Design of BlockLauncher's entity renderer API
I maintain ModPE, a modding API for the video game Minecraft PE. Building a good API also requires engineering design, as the creation of the Entity Renderer API in ModPE demonstrates.
The first step of engineering design is to identify the problem. Through community engagement, I received feedback from mod creators, stating that they would like to create custom monsters. I broke down the problem into multiple parts: saving custom mobs with the world, controlling custom mobs, and, most importantly, specifying the apperance of custom monsters. I decided to scope down and tackle the last problem.
I used engineering design strategies by identifying reference designs and metrics. I consulted the mob renderer API from Minecraft Desktop Edition, which has all the features that I planned to add to my renderer API. The metrics I identified were:
- Usability:
- Number of changes needed to port Desktop Edition models over: fewer is better
- Time to learn the API: less is better
- Versatility:
- Types of models that the API can build: more is better
- "fitting in"
- Does it follow existing idioms in the ModPE API?
I decided to adopt an API that heavily resembles the Desktop Edition API, but does not resemble existing ModPE methods, neglicting the last metric. I chose this because I anticipated (without community feedback) that one major use case would be adapting Desktop Edition models to the Pocket Edition, and so I assumed that porting fidelity should be weighed heavily.
When possible, though, I did try to follow existing conventions: custom models can be used like the models built into the game, even though they were implemented differently, so that less time is needed to familarize oneself with the API.
Details, such as the method to access parts of the model, were also evaluated with metrics. I had two approaches: one was to give the script direct access to the model parts by indexing into an array. This would allow the editing of multiple types of models, making it more versatile, but may cause memory corruption, reducing its usability. The other approach requires me to name each part of the model, and the users would only be able to access the named parts.

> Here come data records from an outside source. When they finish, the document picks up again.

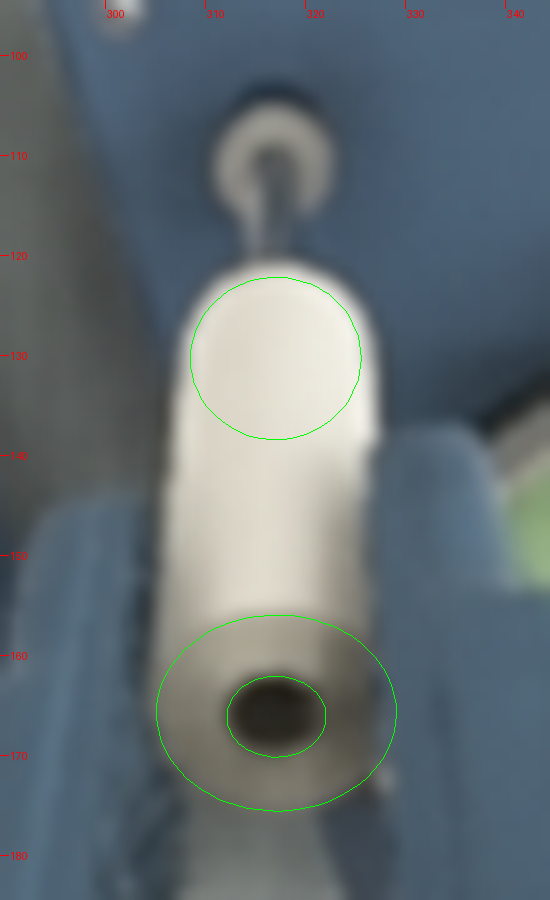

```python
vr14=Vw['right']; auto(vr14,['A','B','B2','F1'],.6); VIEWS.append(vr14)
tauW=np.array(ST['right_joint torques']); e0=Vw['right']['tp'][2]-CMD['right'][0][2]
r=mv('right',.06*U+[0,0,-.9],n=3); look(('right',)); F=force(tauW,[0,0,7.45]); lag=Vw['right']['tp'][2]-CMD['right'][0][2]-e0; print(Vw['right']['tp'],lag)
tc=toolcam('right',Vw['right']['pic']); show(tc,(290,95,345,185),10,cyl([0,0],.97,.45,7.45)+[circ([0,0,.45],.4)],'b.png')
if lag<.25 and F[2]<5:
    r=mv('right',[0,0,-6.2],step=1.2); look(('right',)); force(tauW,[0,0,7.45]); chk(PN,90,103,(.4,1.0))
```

This limits its use to parts that have been given names, but avoids the crashes caused by accessing invalid indices. In the end, I decided that versatility in this case is second to usability, and thus chose the safer second method.
In the end, the high fidelity prototype of API fulfilled what I considered to be the objectives of the project: as I demonstrated here, Desktop Edition models could be ported in an easy 3-step process. However, this doesn't mean that the prototype is perfect: far from it.
After the API released, the community felt that, while the API was not difficult to learn, it was too unlike existing methods. I also observed that, contrary to my assumptions, most models were not ports from Desktop Edition, but were original creations, meaning that desktop edition compatibility shouldn't have been weighed as heavily. Based on these feedback, I am planning to re-iterate and create better APIs based on community suggestions, such as this more ModPE like alternative.
During the project, I noted that the community gives more useful advice with a high fidelity prototype. The prototype indicates the purpose of the API, and so the suggestions were in the same scope. Without the prototype, the feedback I received were often irrelevant.